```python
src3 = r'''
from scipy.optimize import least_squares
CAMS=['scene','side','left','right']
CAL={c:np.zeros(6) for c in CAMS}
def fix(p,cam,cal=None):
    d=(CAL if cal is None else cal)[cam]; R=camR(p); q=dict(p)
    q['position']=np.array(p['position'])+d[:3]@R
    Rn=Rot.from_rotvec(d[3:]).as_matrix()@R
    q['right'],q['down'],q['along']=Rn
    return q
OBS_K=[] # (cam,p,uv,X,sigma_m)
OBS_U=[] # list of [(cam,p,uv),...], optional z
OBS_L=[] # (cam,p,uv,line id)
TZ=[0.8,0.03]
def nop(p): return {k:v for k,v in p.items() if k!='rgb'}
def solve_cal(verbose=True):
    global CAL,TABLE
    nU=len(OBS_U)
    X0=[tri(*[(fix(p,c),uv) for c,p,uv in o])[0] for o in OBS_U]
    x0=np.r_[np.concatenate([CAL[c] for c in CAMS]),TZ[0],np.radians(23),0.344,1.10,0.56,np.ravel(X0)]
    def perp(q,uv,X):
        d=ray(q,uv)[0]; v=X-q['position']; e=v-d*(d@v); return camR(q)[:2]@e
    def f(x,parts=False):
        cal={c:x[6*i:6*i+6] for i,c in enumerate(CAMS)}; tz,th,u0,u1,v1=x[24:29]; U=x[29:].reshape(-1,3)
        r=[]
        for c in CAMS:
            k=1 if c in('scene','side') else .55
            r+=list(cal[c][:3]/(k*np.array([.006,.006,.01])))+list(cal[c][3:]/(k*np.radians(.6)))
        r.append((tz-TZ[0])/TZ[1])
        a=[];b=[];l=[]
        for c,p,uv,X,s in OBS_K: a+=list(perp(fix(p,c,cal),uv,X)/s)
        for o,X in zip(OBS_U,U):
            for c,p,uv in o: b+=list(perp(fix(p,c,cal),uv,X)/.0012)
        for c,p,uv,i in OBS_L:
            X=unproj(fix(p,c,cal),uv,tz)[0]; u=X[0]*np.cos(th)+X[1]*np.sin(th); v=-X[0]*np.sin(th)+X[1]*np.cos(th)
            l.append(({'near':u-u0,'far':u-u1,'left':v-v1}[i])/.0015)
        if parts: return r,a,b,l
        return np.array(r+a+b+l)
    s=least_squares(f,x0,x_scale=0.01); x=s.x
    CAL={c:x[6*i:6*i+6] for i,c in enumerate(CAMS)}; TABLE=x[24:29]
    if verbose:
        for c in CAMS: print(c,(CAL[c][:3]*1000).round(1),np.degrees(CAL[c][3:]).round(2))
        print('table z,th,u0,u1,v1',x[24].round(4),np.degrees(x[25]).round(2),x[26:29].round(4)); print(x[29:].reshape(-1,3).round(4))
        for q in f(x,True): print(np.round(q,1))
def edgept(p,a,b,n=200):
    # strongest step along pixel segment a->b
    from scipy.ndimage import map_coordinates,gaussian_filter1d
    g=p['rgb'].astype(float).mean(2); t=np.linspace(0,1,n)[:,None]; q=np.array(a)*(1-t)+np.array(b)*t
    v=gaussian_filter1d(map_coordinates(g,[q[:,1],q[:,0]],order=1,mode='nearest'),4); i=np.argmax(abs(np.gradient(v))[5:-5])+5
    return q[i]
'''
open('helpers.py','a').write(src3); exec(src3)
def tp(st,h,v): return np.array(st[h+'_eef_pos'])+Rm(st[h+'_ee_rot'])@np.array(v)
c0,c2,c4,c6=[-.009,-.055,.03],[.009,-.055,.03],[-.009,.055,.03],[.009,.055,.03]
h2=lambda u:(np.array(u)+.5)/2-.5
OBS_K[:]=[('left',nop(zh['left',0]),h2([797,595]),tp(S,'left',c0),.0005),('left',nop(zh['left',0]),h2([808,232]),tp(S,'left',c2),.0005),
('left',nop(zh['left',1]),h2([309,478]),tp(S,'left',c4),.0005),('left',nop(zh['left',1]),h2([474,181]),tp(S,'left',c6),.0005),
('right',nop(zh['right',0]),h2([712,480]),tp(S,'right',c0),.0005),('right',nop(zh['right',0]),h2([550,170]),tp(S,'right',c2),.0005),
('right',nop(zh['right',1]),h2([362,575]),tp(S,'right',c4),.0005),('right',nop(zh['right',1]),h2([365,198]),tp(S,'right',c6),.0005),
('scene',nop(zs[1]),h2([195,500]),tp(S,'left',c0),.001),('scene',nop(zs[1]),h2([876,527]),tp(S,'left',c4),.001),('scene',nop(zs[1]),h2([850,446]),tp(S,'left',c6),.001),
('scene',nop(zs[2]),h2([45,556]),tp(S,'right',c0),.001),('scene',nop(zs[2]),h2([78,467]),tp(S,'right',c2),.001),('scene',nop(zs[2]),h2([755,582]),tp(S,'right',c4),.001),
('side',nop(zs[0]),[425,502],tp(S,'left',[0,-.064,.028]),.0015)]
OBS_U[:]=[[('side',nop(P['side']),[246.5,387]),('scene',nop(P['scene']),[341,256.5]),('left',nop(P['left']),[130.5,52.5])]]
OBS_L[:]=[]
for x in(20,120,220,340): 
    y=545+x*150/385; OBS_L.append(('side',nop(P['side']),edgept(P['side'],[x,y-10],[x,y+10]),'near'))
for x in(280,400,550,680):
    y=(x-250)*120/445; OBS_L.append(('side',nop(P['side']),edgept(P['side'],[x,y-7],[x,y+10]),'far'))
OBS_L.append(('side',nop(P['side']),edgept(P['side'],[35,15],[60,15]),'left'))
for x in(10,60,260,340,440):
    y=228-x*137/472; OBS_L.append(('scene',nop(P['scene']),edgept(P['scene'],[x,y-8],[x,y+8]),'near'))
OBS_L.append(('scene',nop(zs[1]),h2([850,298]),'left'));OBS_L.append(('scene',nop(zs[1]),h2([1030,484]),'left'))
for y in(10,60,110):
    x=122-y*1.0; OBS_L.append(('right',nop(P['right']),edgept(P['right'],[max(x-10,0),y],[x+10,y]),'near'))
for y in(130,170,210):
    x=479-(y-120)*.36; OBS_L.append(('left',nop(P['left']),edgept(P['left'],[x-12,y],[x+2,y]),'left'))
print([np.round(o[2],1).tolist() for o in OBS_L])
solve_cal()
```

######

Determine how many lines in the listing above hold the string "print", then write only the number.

4